Piedmont Lithium Limited (“Piedmont” or the “Company”) (Nasdaq:PLL; ASX:PLL) today announced that it plans to conduct a U.S. public offering, subject to market and other conditions, of 1.5 million of its American Depositary Shares (“ADSs”), with each ADS representing 100 of its ordinary shares (“Public Offering”).

J.P. Morgan, Evercore ISI and Canaccord Genuity are acting as joint book-runners and lead underwriters for the Public Offering. Piedmont intends to grant the underwriters a 30-day option to purchase up to 225,000 additional ADSs at the issue price of the Public Offering.
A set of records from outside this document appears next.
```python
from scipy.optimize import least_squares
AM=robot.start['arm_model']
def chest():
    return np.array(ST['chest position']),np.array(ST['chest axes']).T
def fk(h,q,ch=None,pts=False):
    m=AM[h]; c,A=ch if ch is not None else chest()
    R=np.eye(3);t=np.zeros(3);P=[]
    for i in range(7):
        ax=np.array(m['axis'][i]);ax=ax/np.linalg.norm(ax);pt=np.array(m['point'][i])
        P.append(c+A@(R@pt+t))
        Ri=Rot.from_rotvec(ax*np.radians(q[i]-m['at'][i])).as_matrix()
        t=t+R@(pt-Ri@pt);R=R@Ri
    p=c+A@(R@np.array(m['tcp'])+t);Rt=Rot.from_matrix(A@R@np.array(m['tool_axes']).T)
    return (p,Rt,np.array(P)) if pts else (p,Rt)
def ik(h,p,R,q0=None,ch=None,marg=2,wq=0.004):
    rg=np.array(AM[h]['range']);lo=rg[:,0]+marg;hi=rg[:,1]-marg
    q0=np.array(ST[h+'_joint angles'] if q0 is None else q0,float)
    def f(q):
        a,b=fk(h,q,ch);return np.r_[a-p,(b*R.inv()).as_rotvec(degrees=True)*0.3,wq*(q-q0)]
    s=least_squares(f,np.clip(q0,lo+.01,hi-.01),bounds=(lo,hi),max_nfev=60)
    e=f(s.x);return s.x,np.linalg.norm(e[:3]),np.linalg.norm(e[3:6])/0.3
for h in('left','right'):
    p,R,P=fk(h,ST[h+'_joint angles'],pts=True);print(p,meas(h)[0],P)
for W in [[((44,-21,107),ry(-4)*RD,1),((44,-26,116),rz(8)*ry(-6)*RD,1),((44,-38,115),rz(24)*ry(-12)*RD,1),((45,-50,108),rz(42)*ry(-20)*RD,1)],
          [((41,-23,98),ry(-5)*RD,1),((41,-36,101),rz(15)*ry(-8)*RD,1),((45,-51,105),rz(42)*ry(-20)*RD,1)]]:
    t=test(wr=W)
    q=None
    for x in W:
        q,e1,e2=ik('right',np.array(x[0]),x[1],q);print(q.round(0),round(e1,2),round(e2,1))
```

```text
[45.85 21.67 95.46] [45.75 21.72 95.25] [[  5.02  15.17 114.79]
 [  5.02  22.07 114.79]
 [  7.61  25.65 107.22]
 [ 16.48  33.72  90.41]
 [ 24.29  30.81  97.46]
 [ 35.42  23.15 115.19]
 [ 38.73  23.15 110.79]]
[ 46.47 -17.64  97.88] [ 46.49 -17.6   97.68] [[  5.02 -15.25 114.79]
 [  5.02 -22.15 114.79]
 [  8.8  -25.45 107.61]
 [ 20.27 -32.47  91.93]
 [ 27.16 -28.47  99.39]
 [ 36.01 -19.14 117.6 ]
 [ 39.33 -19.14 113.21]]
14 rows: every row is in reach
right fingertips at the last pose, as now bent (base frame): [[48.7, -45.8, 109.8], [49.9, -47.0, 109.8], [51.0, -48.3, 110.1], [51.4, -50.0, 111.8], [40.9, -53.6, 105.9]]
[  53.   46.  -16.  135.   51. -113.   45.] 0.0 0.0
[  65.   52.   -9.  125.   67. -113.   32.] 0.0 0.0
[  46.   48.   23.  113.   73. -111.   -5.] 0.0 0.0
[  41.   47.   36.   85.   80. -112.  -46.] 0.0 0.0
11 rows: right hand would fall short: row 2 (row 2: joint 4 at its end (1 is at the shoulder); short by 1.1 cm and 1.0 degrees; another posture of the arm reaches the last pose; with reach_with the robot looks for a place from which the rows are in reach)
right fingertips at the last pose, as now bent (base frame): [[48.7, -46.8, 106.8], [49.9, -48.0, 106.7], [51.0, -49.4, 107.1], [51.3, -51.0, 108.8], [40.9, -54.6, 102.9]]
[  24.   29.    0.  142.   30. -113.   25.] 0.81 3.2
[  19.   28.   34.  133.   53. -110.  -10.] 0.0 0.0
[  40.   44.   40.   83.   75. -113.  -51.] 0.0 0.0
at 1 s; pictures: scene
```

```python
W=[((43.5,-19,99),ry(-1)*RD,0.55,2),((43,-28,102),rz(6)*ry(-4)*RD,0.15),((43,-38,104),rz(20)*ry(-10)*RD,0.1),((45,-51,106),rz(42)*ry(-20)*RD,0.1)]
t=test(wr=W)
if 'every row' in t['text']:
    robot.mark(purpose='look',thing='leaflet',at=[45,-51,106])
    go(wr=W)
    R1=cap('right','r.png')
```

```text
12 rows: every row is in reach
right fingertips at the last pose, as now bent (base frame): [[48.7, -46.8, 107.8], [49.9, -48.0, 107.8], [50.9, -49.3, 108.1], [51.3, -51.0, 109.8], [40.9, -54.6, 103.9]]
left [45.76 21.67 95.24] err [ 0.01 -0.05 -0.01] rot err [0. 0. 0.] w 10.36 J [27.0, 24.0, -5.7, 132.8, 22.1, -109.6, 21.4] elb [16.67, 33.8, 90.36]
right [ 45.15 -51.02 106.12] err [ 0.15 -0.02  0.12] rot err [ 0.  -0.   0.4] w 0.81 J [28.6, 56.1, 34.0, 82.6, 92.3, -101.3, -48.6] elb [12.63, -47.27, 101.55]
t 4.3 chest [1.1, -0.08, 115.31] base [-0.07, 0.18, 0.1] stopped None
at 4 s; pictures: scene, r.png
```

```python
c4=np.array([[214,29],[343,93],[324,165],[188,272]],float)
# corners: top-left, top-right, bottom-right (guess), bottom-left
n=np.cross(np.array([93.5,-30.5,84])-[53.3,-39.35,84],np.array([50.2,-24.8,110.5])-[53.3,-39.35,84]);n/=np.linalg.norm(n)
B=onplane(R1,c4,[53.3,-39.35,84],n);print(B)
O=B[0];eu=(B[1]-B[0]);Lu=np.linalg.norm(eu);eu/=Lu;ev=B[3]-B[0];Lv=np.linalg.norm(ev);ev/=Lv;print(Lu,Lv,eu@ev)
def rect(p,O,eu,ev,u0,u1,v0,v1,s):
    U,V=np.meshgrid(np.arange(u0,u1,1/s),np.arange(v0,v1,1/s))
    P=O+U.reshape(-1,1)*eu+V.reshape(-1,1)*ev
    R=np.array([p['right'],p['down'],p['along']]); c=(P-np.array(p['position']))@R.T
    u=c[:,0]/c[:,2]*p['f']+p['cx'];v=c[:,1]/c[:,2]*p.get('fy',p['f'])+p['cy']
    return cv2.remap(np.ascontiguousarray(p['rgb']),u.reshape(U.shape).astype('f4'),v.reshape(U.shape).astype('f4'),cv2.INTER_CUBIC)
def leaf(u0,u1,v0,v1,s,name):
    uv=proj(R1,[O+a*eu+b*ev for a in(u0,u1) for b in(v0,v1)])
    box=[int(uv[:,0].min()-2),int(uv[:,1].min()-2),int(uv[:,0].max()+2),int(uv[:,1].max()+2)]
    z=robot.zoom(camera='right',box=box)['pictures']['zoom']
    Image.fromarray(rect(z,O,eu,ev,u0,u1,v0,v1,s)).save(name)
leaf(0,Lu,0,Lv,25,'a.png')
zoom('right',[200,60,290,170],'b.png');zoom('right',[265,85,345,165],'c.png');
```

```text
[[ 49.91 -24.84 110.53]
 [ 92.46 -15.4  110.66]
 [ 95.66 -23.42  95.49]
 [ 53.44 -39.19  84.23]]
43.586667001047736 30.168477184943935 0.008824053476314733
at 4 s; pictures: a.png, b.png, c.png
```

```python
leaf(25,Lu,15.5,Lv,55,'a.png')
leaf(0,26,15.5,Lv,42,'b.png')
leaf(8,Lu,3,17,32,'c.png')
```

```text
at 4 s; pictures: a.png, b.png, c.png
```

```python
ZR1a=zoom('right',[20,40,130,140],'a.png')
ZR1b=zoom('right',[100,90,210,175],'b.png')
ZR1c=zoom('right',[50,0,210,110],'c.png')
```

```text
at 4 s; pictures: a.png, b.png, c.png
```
Proceeds from the offering will be used to continue development of the Company’s Piedmont Lithium Project, including definitive feasibility studies, testwork, permitting, further exploration drilling, mineral resource estimate updates and ongoing land consolidation, to fund the previously announced strategic investments in Sayona Mining Limited and Sayona Quebec Inc and other possible strategic initiatives, and for general corporate purposes.

The Public Offering is being made pursuant to an effective shelf registration statement that has been filed with the U.S. Securities and Exchange Commission (the “SEC”). A preliminary prospectus supplement related to the offering of the ADSs has been filed with the SEC and is available on the SEC’s website at http://www.sec.gov and on the ASX website. Copies of the preliminary prospectus supplement and the accompanying prospectus relating to the Public Offering may be obtained from J.P. Morgan Securities LLC, c/o Broadridge Financial Solutions, 1155 Long Island Avenue, Edgewood, NY 11717, by telephone at (866) 803-9204 or by e-mail at prospectus-eq_fi@jpmchase.com; Evercore Group L.L.C., Attention: Equity Capital Markets, 55 East 52nd Street, 35th Floor, New York, NY 10055, by telephone at (888) 474-0200 or by e-mail at ecm.prospectus@evercore.com; and Canaccord Genuity LLC, 99 High Street, Suite 1200, Boston, Massachusetts 02110, Attention: Syndicate Department, by telephone at (671) 371-3900 or email at prospectus@cgf.com.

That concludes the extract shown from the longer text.